Джахангир ушел, и вскоре мимо сарайчика проехала его машина.
Назар прошел под раскидистую урючину и обессиленно повалился на скамейку. Отчетливо представились их будущие с Джахангиром отношения. До этого разговора Холматов только придирался, чтобы скорее прибрать к рукам, а теперь начнет выживать. Итак, вместо работы — борьба.
Послышались шаги. Назар поднял голову — перед ним стояла Зина и смотрела на него с удивлением. Он улыбнулся ей и смущенно предложил сесть на скамейку. На работе они поддерживали строго деловые отношения, и эта встреча под урючиной была первой неделовой встречей. Назар заволновался, обдумывая, о чем говорить. Не о тракторе же?
Заговорила Зина:
— Зря ты на меня кричал.
— Извини.
— Я хотела, как лучше. Трудно тебе?
Ее голубые глаза выражали неподдельный интерес.
— He знаю… Не знаю, как бывает легко, — сказал он задумчиво. — И разве я не прав, скажи?
— Прав, а что толку.
— Если с самого начала так все пойдет, то ничего мы не добьемся. Не будет у нас настоящей безнарядки. И вообще ничего не будет!
— А знаешь, Назар, я не люблю битых. Они трусливыми становятся, осторожными, как мыши.
— Я не буду битым.
— Тогда улыбайся, не раскисай! — Зина села на скамейку и повернулась к нему. — Ну, улыбнись! Ну, пожалуйста!
— Как? — криво улыбнулся он, превозмогая головную боль и сковавшую все тело тяжесть. — Вот так?
— Вот так! — вспылила она, взвилась со скамьи и пошла в бригадный домик.
— Зина, подожди! — бросился за ней Назар, но, увидев сидевших возле летней кухни Степана Матвеевича и Варвару Ивановну, метнулся в другую сторону.
— Чего это они — как брызги по сторонам? — удивился Шалдаев.
— Не понятно, что ли? Хорош отец, нечего сказать. Ты бы сказал ему, что жених у нее есть, нечего приставать.
— А этот не жених, что ли?
— Непутевый, — покачала головой Варвара Ивановна. — А скандальный какой, видел? Выгонят его из бригадиров скоро.

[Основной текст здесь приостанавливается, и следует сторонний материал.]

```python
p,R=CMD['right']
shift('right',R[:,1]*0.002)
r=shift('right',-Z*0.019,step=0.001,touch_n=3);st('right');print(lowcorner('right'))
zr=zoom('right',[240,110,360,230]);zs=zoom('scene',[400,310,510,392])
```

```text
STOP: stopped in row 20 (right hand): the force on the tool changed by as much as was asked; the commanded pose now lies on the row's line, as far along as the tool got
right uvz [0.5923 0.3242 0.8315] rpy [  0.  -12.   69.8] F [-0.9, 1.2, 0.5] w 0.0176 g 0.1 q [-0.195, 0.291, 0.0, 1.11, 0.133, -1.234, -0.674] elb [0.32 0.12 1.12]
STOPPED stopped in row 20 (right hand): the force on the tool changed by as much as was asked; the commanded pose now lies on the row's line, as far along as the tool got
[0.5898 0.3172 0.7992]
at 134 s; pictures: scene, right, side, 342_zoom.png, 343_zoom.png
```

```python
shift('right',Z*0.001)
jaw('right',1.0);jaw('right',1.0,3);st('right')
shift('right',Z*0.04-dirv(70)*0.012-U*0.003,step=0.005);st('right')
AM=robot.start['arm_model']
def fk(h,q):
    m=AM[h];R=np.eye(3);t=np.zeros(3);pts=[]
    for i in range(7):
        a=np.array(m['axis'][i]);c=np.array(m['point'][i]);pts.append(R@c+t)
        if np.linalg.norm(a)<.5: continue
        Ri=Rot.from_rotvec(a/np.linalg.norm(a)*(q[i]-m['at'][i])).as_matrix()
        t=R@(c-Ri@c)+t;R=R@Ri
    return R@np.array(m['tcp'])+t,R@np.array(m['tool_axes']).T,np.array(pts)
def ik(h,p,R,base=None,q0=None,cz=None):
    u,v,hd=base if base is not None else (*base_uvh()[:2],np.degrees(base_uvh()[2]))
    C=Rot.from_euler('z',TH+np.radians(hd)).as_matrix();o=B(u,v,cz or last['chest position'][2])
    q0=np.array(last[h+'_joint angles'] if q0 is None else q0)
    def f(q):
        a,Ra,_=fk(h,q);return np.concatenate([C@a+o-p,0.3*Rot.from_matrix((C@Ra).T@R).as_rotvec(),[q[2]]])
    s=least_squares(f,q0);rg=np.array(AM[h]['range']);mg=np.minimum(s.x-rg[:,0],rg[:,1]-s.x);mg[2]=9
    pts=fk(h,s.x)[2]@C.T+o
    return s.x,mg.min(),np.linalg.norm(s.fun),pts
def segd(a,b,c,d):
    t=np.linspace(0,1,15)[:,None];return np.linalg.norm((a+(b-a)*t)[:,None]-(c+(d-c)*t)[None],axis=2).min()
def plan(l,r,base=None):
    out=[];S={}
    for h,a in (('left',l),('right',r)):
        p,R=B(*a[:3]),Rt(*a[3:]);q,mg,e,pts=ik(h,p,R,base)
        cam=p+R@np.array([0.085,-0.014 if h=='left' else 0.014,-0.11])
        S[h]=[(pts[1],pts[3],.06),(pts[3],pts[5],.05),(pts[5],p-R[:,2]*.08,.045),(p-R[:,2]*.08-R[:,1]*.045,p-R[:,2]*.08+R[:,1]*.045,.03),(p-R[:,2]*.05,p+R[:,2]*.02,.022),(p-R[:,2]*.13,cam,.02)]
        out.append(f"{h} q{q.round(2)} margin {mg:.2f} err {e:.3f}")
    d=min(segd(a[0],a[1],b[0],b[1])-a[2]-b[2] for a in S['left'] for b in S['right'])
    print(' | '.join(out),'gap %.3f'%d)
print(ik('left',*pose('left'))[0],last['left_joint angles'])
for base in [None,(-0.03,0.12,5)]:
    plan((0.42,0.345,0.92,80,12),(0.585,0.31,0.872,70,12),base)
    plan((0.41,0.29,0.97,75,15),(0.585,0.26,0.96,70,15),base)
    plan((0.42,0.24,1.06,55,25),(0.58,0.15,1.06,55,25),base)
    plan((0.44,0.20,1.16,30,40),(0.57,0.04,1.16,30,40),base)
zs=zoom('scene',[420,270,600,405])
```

— Не позволим. Бригада у нас теперь — во! — показал он свой кулачище и, довольный сравнением, рассмеялся. — Черта свернем!
Варвара Ивановна посмотрела на мужа и певуче протянула:
— Э-эх, блаженный!
7
Зачем поехал в партком, Назар и сам не знал. Ведь не жаловаться же на Джахангира. Разговор состоялся наедине, попробуй докажи что-нибудь. А кроме того, знал Назар, любое сказанное против Джахангира слово поднимет возмущение всей его многочисленной родни, которая не раз уже заставляла замолкать и не таких смельчаков. Все знали влиятельных родственников Джахангира, работающих на руководящих должностях в районе и области. Каждый год все их близкие и дальние родственники приезжали в Каратепе к девяностолетнему дедушке Кудрату-бобо, жившему у Джахангира, и на этих встречах присутствовали все совхозные руководители. Сам Джахангир постоянно проваливал работу на всех занимаемых руководящих должностях, но неизвестно в силу каких причин с тем же постоянством регулярно поднимался на очередную ступеньку совхозной административной лестницы. «Осталось стать главным агрономом, а потом — директором», — подумал Назар, представив на миг Джахангира в директорском кабинете с красным знаменем. Мелькнула догадка, что по-байски надменный Джахангир, всегда красиво и добротно одетый, не захочет мириться с обшарпанной кабинетной мебелью и выбросит ее вместе с фанерной подставкой под знамя. А знамя, наверное, распластает по стене, как уже делал в своем маленьком кабинете отделения, когда унаследовал переходящее совхозное знамя от своего предшественника.